Wisdom Teeth Stem Cells Could be Used For The Eye

A new interesting study has shown that wisdom teeth stem cells could be turned into cells of the eye’s cornea. The stem cells could one day be used to repair cornea scaring due to infection or injury.

Thus wisdom teeth stem cells could play a role in helping to treat corneal blindness which affects millions of people in the world. It is typically treated with transplants of donor corneas. Of course, with any transplants, shortages can occur and rejection of donor tissue can occur. This can result in permanent vision loss.
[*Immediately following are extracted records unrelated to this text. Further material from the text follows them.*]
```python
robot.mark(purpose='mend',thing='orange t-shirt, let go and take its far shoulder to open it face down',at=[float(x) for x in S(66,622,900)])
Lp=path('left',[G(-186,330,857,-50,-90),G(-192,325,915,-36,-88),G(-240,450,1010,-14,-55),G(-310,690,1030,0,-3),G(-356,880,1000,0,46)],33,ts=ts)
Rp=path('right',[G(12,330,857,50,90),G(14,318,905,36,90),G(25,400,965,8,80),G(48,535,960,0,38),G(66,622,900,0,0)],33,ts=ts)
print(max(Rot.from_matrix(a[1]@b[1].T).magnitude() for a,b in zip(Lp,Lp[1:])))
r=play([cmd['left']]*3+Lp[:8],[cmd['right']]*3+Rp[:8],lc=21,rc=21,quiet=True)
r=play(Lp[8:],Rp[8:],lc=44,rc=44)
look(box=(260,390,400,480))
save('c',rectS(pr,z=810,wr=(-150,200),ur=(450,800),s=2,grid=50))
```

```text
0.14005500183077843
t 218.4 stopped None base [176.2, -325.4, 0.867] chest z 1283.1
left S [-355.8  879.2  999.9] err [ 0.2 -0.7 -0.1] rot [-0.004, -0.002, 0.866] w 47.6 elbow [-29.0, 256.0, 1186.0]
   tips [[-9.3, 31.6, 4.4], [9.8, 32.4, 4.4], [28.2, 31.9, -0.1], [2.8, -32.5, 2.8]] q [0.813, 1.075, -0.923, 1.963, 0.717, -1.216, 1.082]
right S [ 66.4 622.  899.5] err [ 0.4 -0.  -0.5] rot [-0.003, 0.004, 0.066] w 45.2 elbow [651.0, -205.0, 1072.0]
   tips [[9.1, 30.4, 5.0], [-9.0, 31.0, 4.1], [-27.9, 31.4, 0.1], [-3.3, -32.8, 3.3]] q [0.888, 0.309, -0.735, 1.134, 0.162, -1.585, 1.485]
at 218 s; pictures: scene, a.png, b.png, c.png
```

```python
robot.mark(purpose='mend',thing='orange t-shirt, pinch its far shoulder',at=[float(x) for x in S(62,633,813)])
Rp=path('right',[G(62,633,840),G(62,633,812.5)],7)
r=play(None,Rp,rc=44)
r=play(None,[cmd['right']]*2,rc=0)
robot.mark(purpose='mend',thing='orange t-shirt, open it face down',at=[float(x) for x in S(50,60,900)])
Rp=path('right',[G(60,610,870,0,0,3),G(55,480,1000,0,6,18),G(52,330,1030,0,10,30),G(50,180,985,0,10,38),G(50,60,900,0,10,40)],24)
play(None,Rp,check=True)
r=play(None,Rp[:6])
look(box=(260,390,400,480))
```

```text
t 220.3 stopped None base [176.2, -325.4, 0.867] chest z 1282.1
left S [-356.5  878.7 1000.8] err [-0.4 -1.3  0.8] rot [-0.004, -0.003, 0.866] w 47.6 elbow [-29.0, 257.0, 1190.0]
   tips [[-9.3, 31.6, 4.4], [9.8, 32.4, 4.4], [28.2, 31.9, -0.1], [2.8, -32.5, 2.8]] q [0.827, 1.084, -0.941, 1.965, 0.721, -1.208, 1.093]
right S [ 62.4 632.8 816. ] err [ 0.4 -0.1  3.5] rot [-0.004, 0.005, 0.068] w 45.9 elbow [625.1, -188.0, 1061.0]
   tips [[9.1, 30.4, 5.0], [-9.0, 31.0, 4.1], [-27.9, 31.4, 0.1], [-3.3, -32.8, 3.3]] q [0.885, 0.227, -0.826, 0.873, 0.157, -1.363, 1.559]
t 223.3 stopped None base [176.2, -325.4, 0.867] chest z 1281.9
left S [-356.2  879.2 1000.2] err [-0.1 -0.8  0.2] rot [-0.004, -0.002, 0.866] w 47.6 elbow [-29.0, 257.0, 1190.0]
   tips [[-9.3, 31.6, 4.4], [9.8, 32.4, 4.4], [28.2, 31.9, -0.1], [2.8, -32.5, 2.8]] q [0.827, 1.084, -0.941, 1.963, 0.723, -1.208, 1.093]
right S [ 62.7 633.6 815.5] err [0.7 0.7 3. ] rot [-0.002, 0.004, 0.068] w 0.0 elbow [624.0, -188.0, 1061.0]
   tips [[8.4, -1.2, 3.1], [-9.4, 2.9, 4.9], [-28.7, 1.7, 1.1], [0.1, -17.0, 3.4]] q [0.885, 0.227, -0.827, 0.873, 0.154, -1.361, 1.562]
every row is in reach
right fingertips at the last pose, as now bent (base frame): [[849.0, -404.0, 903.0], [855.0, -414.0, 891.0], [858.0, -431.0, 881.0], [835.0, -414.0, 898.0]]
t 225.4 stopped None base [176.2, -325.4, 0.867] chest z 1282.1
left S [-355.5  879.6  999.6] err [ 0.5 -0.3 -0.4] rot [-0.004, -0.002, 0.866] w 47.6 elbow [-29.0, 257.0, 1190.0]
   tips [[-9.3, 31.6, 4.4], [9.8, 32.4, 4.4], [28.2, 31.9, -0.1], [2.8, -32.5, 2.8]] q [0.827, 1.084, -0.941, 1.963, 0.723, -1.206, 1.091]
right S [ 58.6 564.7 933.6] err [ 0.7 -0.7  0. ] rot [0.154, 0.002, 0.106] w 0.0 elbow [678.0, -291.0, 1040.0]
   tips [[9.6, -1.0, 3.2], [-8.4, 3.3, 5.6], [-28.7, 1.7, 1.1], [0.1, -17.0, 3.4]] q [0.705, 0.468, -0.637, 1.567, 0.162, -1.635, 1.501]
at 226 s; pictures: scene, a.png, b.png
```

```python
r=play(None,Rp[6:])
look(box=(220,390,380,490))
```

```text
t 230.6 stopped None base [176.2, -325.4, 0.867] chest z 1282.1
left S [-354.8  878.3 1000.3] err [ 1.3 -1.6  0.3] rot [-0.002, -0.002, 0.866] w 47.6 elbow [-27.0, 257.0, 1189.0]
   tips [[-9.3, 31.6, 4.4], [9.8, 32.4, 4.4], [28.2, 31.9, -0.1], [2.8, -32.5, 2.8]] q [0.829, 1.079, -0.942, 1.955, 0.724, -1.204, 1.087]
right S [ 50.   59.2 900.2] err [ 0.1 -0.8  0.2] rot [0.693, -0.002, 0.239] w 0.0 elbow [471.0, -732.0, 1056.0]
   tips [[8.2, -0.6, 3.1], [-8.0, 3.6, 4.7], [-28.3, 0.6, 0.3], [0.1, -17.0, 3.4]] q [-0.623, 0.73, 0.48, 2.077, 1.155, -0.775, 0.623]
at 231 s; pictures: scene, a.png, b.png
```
Using one patient’s own stem cells from their wisdom teeth would avoid these issues.

The research was conducted in association with the University of Pittsburgh. Their Department of Opthalmology showed that stem cells of dental pulp obtained from a wisdom tooth extraction could be turned into corneal stromal cells called keratocytes, which have the same embryonic origin. The researchers injected the keratocytes into the corneas of healthy mice, where they integrated without any signs of rejection. In addition the researchers also used the cells to develop constructs of corneal stroma similar to natural tissue.

The researchers feel dental pulp stem cells have great potential for regenerative therapies. In the future they plan to assess whether the technique can correct corneal scarring in animals.


Fatima N. Syed-Picard and et. al. Dental Pulp Stem Cells: A New Cellular Resource for Corneal Stromal Regeneration. STEM CELLS Translational Medicine, February 2015.